Innovative Nutrition Education Boosts Diet Quality and Healthy Eating in African-American Adolescents
With obesity continuing as a significant public health program in the U.S., one group, in particular, is being affected more than any other segment of the population: African American youths. According to the U.S. Department of Health & Human Services, nearly two-thirds of this group is overweight, compared with 43 percent of white adolescents. Yet this population has received little attention from researchers. Now, a new study by researchers at University of Maryland School of Medicine (UM SOM) points to one promising solution: boosting food flavor with an array of healthy herbs and spices.
The study, led by Principal Investigator Chris D’Adamo, PhD, Assistant Professor of Family and Community Medicine and Director of Research at the Center for Integrative Medicine, was published in the July 9th issue of the American Journal of Health Promotion.
“There’s no doubt that this approach could help to raise the standards of health education in urban public schools. It sets a new example for what is possible,” says Dr. D’Adamo.
The intervention, known as Spice MyPlate, sought to introduce healthy eating to adolescents by integrating creative and highly experiential nutrition lessons focusing on spices and herbs into the classroom. Dr. D’Adamo conducted a trial to compare standard nutrition education in USDA MyPlate guidelines to standard nutrition education plus the Spice MyPlate curriculum.
Participants were chosen from two public high schools in Baltimore. Both schools are predominantly African-American and most students live in neighborhoods that are in “food deserts” — areas where access to healthy food is very limited. All the students in the study received a few items to make their learning experience possible. Along with a gift card to one of two local grocery stores, students in both study groups were given twelve spices and herbs (cinnamon, black pepper, red pepper, basil, garlic, oregano, thyme, nutmeg, ginger, turmeric, rosemary, and cumin) and basic kitchen tools like hot plates, slow cookers, and measuring cups. The focus of Spice MyPlate was to use the spices to increase the students’ desire and ability to prepare and eat healthy food.
One group received a standard one-hour nutrition education class focusing on the USDA MyPlate guidelines, while the other received this standard nutrition education class plus the Spice MyPlate curriculum, which consisted of six weekly one-hour class lectures, a tour of the local grocery store, and two hours of cooking sessions with a professional chef.
The idea was to use spices and herbs to make healthy nutrition more fun and simple for students — they created recipe ideas and flavor combinations, and participated in how-to cooking sessions, group activities, and educational games. Both groups recorded their dietary intake in food logs. From the beginning to end of the study, the Spice MyPlate group increased whole grain consumption by nearly 23 grams per week, and protein by nearly 8 grams. The standard nutrition education group did not see any significant increases.

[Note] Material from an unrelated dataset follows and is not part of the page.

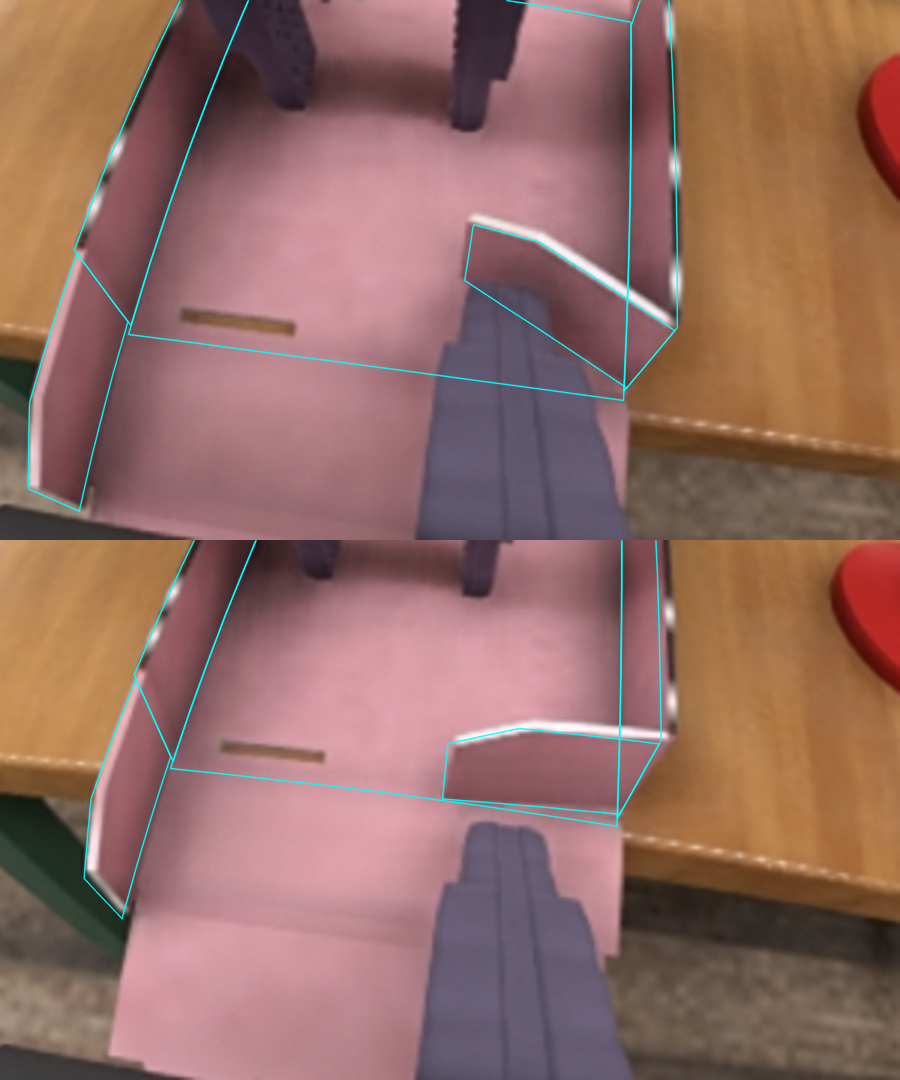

The study also found changes in students’ attitudes towards healthy eating. Those in the Spice MyPlate group said they were more likely to eat lean protein and vegetables, and to eat vegetables and whole grains if flavored with spices and herbs.
“Spice MyPlate is an innovation in nutrition education, where group work and creativity merge,” D’Adamo said. “It is a step forward in the national health movement, indicating how small, time-efficient, school-based lessons focusing on spices and herbs can lead to healthier eating.”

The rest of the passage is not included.